Kategori : IR Weekly Review


  • MAKRO
    • Para anggota The Federal Reserve (The Fed) sepertinya tampak percaya diri bahwa ekonomi AS cukup kuat untuk menanggung kenaikan suku bunga acuan dalam jangka pendek. Setidaknya, hal itulah yang tampak pada hasil notulensi The Fed yang berlangsung pada 1-2 November lalu. Hasil notulensi yang dirilis pada Rabu kemarin mendukung pandangan konsensus Wall Street bahwa The Fed akan segera menaikkan suku bunga acuannya pada Desember.

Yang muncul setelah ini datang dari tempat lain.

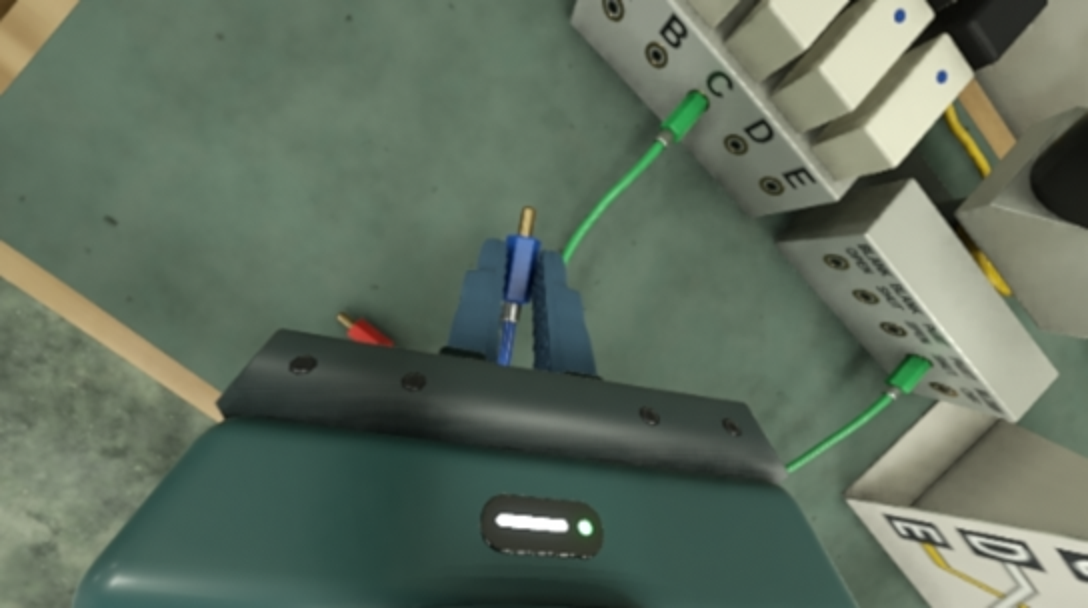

Pada bulan ini, bank sentral AS tersebut memutuskan untuk menahan suku bunga acuannya. Anggota voting The Fed  menilai adanya risiko ekual pada ekonomi yang akan mendorong atau menekan prediksi mereka terkait pertumbuhan ekonomi dan pasar tenaga kerja. "Hampir semua anggota terus menilai bahwa risiko jangka pendek terhadap outlook perekonomian terbilang seimbang," demikian hasil notulensi The Fed. Selain itu, ditulis pula: "Mayoritas dari anggota The Fed mendukung ditahannya suku bunga acuan untuk sementara waktu." Dari sekitar 17 anggota The Fed yang berpartisipasi pada pertemuan November, sepuluh di antaranya memilih untuk menahan suku bunga. Dari suara terbanyak itu, mayoritas di antara mereka menilai kenaikan suku bunga dalam waktu dekat bisa dilakukan.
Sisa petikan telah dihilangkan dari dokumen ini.